Ama stared at Maggie. Warning bells went off in her head – the kind of whispering mental self-ghost that says you better shut the heck up about this whole thing or you are going to suffer the haunting of your deeds later on. Her failing, of course, was that she often didn’t heed her own good sense. “I’ll do you one better. I’ll teach you how to do it; but, you can’t tell…ever!” As the words flowed easily out of her mouth, she felt the tension of fear pounding on the back of her neck, zipping down her arms. “Now you’ve done it,” she thought.
Maggie’s face glowed with excitement. “Really?”
Ama swallowed, pasting a fake smile on her lips. “Sure! But first, we do it the normal way.”

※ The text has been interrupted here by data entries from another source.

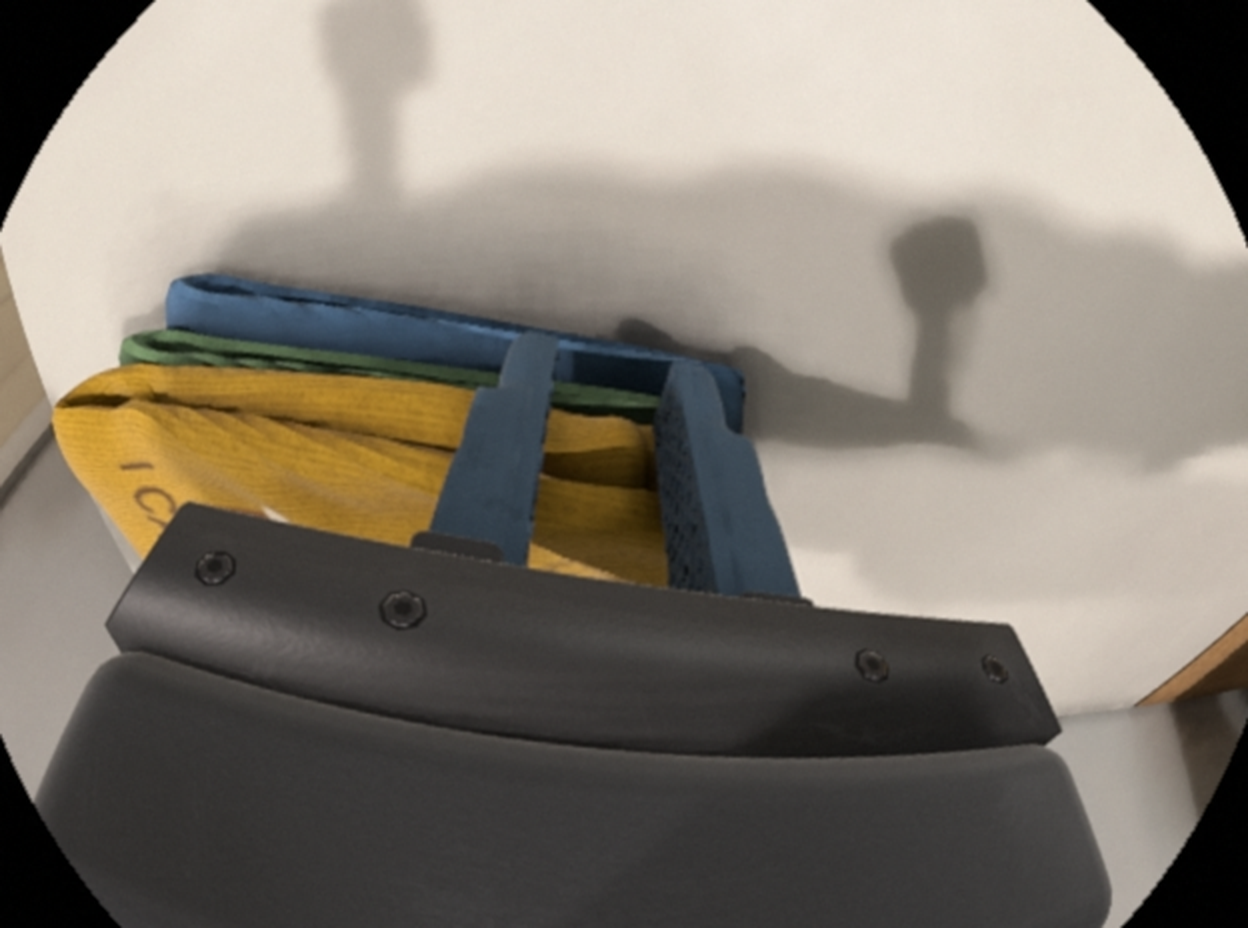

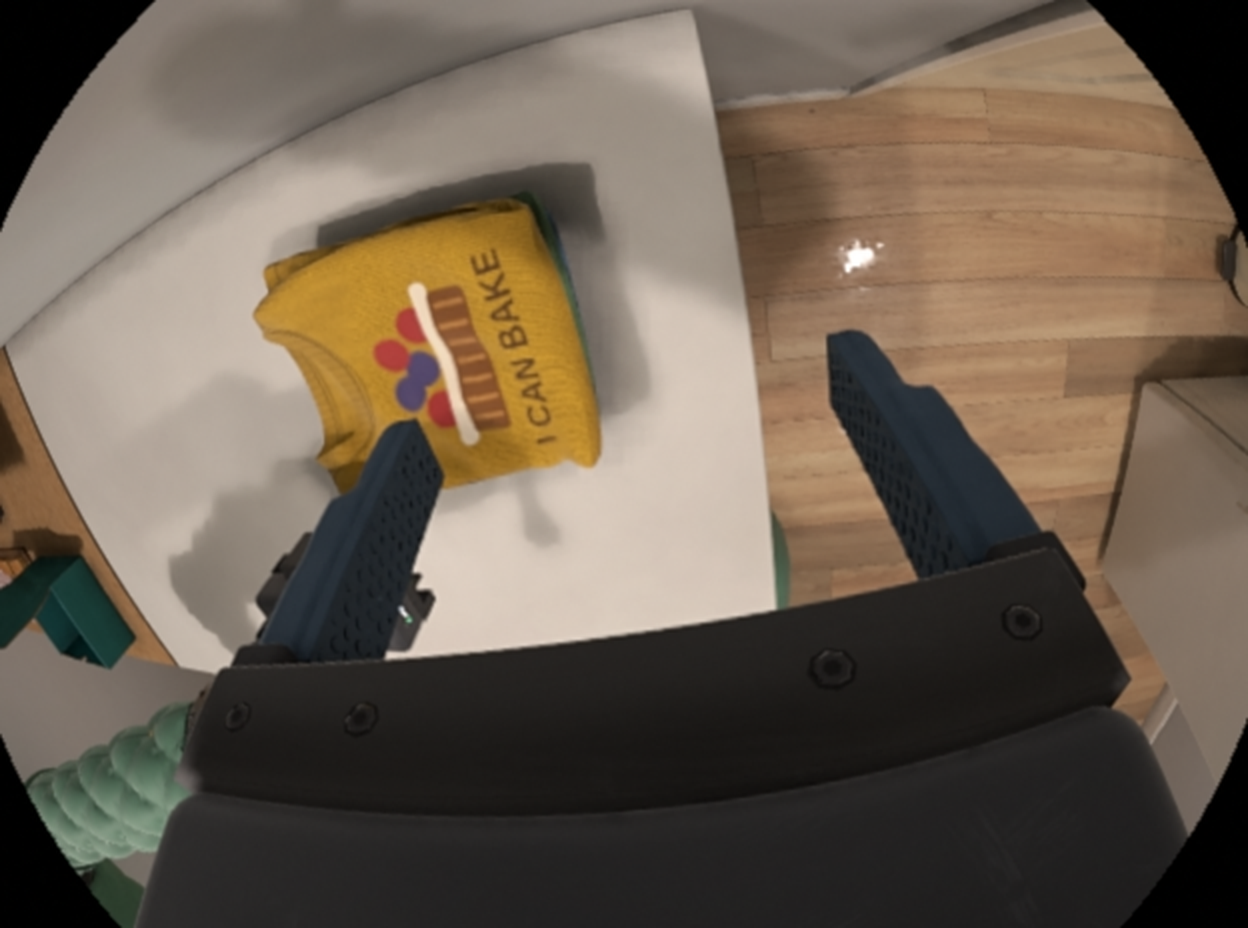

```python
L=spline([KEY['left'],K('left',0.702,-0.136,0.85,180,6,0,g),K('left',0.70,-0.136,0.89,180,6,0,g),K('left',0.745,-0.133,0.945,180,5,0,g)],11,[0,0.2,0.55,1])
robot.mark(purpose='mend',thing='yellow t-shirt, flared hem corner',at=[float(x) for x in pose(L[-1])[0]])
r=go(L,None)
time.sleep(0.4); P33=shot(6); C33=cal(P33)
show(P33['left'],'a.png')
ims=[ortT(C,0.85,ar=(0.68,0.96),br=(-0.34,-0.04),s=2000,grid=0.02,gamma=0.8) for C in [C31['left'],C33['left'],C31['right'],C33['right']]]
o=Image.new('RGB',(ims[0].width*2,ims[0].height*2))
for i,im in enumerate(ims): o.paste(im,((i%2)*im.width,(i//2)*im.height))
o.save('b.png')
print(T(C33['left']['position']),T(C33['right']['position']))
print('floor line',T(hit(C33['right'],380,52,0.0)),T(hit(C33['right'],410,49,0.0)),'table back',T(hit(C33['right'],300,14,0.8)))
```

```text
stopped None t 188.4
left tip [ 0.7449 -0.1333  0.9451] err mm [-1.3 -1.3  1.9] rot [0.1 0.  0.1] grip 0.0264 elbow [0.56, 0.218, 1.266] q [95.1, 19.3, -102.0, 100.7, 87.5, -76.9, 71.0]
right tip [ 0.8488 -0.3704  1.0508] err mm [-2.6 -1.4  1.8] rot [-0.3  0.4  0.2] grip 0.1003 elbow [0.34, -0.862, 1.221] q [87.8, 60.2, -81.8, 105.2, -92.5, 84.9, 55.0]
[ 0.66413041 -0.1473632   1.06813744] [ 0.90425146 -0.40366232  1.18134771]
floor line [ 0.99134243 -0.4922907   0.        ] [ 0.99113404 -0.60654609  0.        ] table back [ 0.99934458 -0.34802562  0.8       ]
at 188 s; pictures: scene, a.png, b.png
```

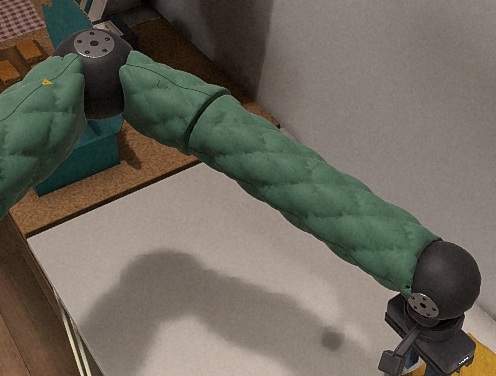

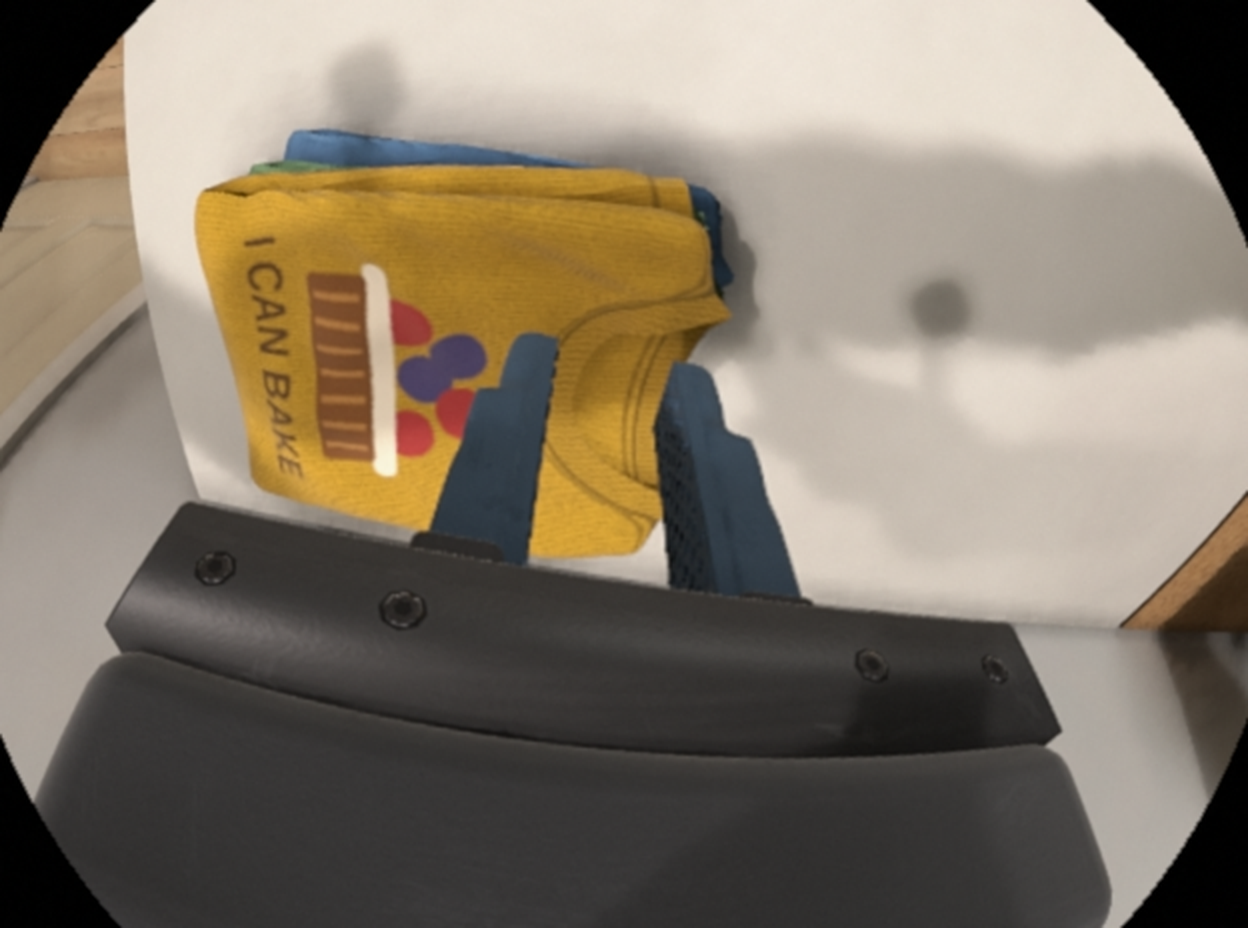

The corners of Maggie’s mouth turned down, and her shoulders slumped. “You just don’t want to show me.”
Ama shook her head. “That’s not it. If the whisk is already on top – then we don’t need to do it, right?”
Maggie puckered her lips. “Yeah, I guess so.”
Ama pulled out the old wooden kitchen drawer to expose a jumble of tangled cooking paraphernalia. The drawer was 18 inches wide and at least a foot deep piled with all manner of kitchen implements. “I don’t see it,” said Ama.
Maggie smiled broadly. “Me neither! Let’s do it!”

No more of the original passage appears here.